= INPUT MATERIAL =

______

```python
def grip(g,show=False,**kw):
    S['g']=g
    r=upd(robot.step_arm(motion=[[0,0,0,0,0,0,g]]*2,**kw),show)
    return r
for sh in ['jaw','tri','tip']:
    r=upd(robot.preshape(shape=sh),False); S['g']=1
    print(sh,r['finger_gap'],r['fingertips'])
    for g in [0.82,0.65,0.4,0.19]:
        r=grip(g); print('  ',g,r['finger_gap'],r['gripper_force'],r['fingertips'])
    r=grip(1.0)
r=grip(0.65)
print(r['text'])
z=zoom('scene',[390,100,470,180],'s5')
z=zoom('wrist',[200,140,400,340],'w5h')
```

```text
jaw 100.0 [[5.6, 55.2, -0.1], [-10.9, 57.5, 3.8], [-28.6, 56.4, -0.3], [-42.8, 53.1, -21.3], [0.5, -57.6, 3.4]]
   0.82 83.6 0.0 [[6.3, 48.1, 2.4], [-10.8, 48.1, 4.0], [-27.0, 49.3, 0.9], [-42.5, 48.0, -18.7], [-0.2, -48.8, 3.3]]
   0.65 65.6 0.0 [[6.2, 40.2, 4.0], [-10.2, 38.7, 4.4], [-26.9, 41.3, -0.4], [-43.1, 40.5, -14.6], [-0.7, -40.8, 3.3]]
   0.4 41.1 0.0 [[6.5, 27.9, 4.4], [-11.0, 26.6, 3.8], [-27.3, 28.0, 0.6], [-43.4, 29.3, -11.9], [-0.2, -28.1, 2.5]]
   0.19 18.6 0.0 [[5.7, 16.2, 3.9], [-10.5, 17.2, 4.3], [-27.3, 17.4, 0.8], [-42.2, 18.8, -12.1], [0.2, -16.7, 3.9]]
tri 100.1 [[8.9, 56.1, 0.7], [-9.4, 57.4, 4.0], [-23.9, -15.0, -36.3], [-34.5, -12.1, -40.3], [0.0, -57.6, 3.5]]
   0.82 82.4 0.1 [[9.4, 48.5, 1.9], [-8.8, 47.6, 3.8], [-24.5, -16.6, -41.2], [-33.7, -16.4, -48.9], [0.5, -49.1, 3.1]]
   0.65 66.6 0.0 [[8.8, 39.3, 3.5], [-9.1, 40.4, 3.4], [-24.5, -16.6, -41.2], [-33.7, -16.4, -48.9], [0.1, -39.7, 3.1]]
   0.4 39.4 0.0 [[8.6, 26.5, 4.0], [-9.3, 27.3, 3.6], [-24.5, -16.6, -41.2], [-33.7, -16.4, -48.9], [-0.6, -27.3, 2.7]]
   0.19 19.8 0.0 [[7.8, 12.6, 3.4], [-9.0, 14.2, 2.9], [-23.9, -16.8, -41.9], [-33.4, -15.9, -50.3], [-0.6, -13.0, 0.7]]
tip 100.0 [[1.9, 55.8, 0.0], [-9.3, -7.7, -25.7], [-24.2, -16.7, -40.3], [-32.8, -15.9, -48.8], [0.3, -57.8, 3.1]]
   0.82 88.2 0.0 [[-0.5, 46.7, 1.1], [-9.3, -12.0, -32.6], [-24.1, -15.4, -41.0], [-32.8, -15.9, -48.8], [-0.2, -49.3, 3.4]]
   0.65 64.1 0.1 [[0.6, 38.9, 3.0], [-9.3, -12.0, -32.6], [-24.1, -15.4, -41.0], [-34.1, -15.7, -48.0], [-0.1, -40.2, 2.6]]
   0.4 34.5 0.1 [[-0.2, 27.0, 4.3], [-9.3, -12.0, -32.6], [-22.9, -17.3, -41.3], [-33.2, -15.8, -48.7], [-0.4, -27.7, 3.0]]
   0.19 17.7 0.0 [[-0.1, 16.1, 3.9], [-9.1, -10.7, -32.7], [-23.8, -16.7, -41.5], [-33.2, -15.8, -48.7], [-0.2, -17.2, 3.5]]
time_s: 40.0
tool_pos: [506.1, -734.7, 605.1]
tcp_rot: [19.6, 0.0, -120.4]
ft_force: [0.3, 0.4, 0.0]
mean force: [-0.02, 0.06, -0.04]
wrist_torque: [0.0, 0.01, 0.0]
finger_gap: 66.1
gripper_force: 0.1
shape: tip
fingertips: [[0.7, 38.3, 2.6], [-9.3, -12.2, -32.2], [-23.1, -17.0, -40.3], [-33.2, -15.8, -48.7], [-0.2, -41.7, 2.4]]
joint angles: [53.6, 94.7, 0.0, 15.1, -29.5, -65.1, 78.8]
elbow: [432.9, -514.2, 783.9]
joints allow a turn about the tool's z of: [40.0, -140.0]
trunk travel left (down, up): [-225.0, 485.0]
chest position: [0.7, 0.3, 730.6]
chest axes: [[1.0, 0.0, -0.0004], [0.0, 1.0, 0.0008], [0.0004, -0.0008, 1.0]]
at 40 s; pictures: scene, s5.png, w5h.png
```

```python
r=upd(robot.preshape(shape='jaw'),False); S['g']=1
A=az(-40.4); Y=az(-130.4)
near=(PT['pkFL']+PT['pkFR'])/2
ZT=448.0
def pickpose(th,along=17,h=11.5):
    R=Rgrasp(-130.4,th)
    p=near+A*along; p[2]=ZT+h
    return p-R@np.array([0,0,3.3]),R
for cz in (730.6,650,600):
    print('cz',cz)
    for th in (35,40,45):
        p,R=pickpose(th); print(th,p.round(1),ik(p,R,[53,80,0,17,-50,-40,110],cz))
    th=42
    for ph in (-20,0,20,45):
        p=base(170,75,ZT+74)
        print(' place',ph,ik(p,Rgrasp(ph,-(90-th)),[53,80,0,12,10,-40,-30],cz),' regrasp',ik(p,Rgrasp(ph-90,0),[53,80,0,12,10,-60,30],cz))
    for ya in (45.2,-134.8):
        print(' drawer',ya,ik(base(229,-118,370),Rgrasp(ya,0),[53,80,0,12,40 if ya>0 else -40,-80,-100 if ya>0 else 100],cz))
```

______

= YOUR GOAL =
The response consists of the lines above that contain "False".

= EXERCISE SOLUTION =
def grip(g,show=False,**kw):
    r=upd(robot.preshape(shape=sh),False); S['g']=1
r=upd(robot.preshape(shape='jaw'),False); S['g']=1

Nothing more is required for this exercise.